Inflation declined to 10-month low of 7.24 percent in November from 7.45 percent in the previous month, raising hopes that RBI may cut rates to spur growth. The economic growth in the first half of the fiscal fell to 5.4 percent, as against 7.3 percent in the year-ago period. The growth in 2011-12 had fallen to a nine-year low of 6.5 percent.

Offering a little solace, RBI, in a clear signal that the focus of the monetary policy will now shift to growth, in the report stated, ‘recent inflation patterns and projections provide a basis for reinforcing our October guidance about policy easing in the fourth quarter.’

The wholesale price index, India's main gauge for inflation, has remained above 7 percent for the past three years, a key reason why the RBI has refrained from lowering policy rates since April's 50-basis point cut.
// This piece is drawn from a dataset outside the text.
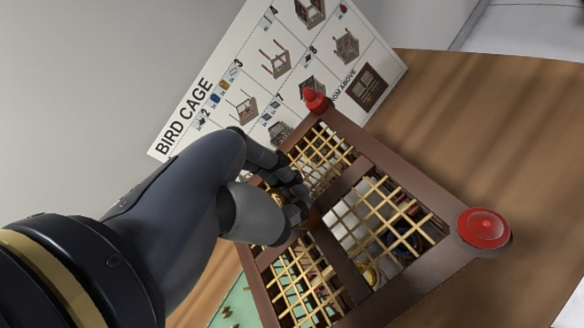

In doing so, the central bank has repeatedly defied calls from the finance ministry to cut rates to prop up an economy that has posted GDP growth below 6 percent for the past three quarters and is on track for its weakest annual performance in a decade in the fiscal year ending March.

The S&P CNX Nifty is currently trading at 5,884.05, up by 26.15 points or 0.45% after trading in a range of 5,889.60 and 5,823.15. There were 36 stocks advancing against 14 declines on the index.

The top gainers of the Nifty were Bharti Airtel up by 3.78%, BHEL up by 3.17%, Tata Steel up by 2.49%, Sesa Goa up by 2.41% and Sun Pharma up by 2.35%.

On the flip side, Axis Bank down by 1.06%, Maruti Suzuki down by 1.00%, ACC down by 0.80%, Kotak Bank down by 0.53% and Ranbaxy down by 0.49% were the major losers on the index.

Most of the Asian equity indices were trading in green; KLSE Composite added 0.44%, Nikkei 225 soared 0.96%, Straits Times gained 0.22%, KOSPI Composite was up by 0.51% and Taiwan Weighted was up by 0.16%.

On the flip side, Shanghai Composite declined 0.29%, Hang Seng down 0.12% and Jakarta Composite declined 0.61%.